La crisis financiera internacional tuvo un impacto aún mayor en la derecha. El fracaso de la globalización financiera produjo un resurgimiento del nacionalismo. Con la globalización surgió una necesidad de mano de obra barata en los países desarrollados para poder competir. Además, si se mueven mercancías y dinero es imposible que no se muevan las personas, con lo que tuvieron lugar flujos masivos de inmigrantes que competían con los nacionales en el empleo, en la vivienda, en los servicios públicos… Aprovechando el malestar que generaba esa competencia, el nacionalismo, que había permanecido arrinconado desde la II Guerra Mundial, pasó a adquirir cada vez más relevancia en la derecha. Los discursos nacionalistas y xenófobos dieron presidencias a personajes como Trump, Bolsonaro, Orbán, Meloni o Milei y produjeron cambios estructurales como el Brexit en el Reino Unido. En otros países el impacto fue menor, pero el resultado final es que actualmente es casi imposible encontrar parlamentos nacionales en los que no se sienten grupos importantes de partidos neonazis, neofascistas o libertariofascistas.

Si la crisis financiera internacional produjo la caída del neoliberalismo, el éxito de las políticas expansivas ante la crisis de demanda provocada por la pandemia de COVID-19 y la solución rápida de la inflación provocada por el embargo a Rusia tras la invasión de Ucrania han certificado el renacimiento del keynesianismo. La economía ha vuelto a un nuevo equilibrio homeostático, el paro y la inflación han tenido solución rápida y en estos momentos las economías están estabilizadas. Nos encontramos por tanto a las puertas de una nueva época de estabilidad política con zona fronteriza en el centro-izquierda, aunque el extremismo que sobrevive en la política aún tardará un tiempo en solucionarse.

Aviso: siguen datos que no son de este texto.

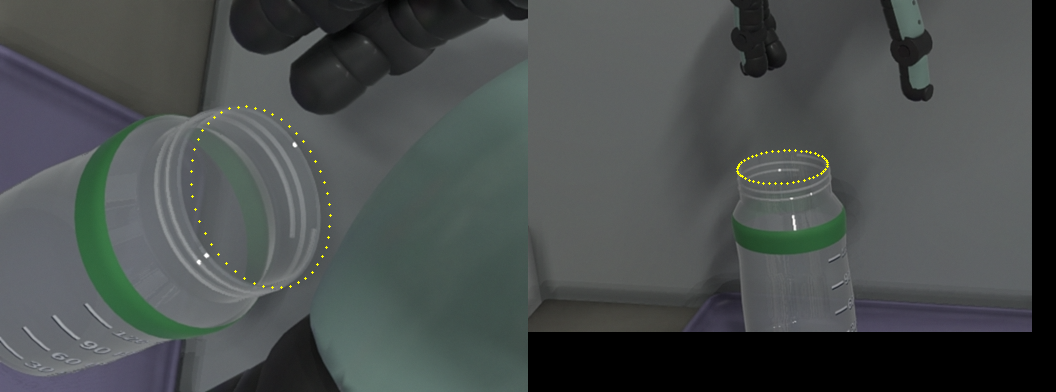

Centrándonos en España, el PSOE, referente secular de la izquierda española, ha sido exponente de los cambios descritos. El giro al social-liberalismo con la derrota del guerrismo a manos de los renovadores (Almunia, Rubalcaba, Solana, Solchaga, Chaves…) lo mantuvo en el Gobierno parte de los noventa y de 2004 a 2012, pero la aplicación del austericidio neoliberal en 2010 por imposición europea lo llevó casi a perder la representación mayoritaria dentro de la izquierda. El desastre no fue absoluto porque la caída del PP, mermado por el centro por Ciudadanos, y por la derecha por Vox, dio al PSOE la oportunidad de formar un gobierno de coalición de izquierdas (recordemos que no por gusto sino por necesidad). Coalición que le ha permitido acercarse a la socialdemocracia tradicional a través de la acción de gobierno.

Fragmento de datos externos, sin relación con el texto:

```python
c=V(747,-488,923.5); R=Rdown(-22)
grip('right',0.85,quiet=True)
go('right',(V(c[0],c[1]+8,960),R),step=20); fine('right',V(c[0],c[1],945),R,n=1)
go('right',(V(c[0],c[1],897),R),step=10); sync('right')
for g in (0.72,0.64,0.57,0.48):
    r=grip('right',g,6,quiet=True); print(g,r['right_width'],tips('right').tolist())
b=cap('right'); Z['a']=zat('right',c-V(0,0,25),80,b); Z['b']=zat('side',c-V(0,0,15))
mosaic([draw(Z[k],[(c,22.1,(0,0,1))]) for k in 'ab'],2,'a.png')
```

No obstante, lo cierto es que la inmensa mayoría de las políticas más progresistas han sido empujadas por el ala izquierda de la coalición de gobierno, actuando en muchas ocasiones la parte socialista como freno de las mismas. En el ámbito económico, el Gobierno ha seguido controlado por el social-liberalismo y, de hecho, tras siete años de gobierno ni tan siquiera hemos realizado una reforma fiscal progresista que acabe con la fiscalidad neoliberal de Aznar. Incluso en las elecciones hemos pedido el voto para Sumar y sus aliados, renunciando a captar el voto más de izquierdas.

Creo que en el PSOE navegamos en un mar de dudas, que tenemos miedo escénico al éxito de nuestros propios planteamientos socialdemócratas y que no asumimos que el hueco electoral natural está, más que nunca, en recuperar el voto de izquierda que nos abandonó en 2012 y que nos debería llevar a rondar el 40% de apoyo electoral.

Cuentan que Mitterrand, ante la pregunta de un periodista sobre por qué no buscaba el voto de centro, respondió: «¿Para qué quiero el voto de centro si no tengo el de los míos?».